There was a requirement - to change the format of some reports to CSV.

And who said that there might be such a requirement? Or rather, that you can satisfy him without changing the contract?
What contract do you have? What does the MakeReport method return an html report? So how can you even implement a CSV return without changing the contract?
But if you do change the contract, for example, say that "MakeReport returns a stream (text or binary) of a finite size", then the generation and return of CSV will fit into such a contract. Of course, such a contract will already be much more general - there will even be nothing special to test in it (except that the report was generated at all and has a non-zero length).

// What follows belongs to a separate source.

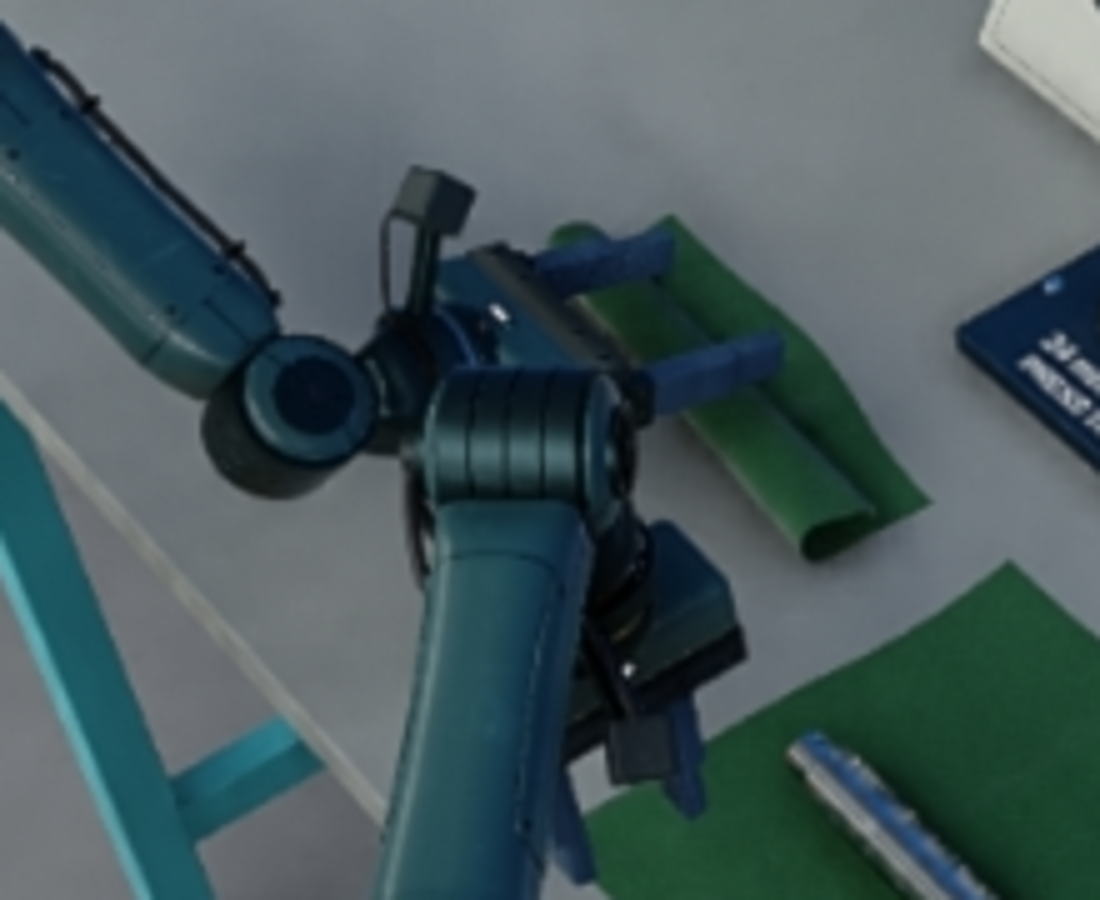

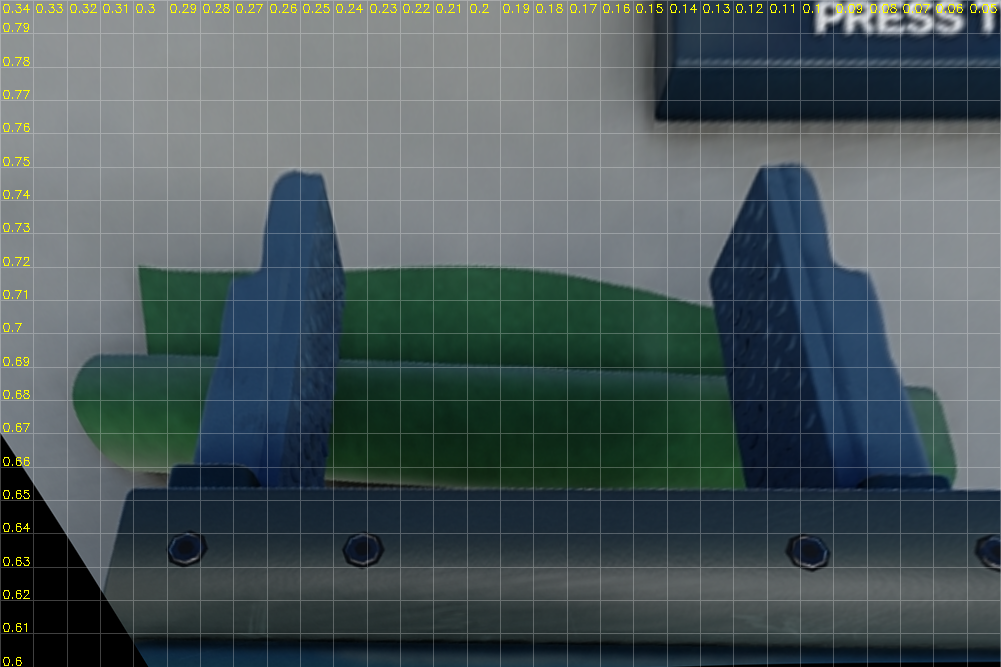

On the other hand, who is stopping you from writing tests for specific implementations of this contract? After all, unit testing is also modular, which can know more specifics about a single module.
It's simple, isn't it?
The substitution principle says - I will put a framework, restrictions (ie contract), and all instances of subclasses must satisfy it. Polymorphism says great, which means we have the ability to define a SPECIFIC behavior that may differ from other specific behaviors, but at the same time they will all do something quite expected and PRE-AGREED.
The very fact that you make AGREEMENTS that the clients of the class expect, gives you the right to behave AS YOU WANT (well, I exaggerated a little, but the essence is this) in each of the subclasses in ALL OTHER aspects.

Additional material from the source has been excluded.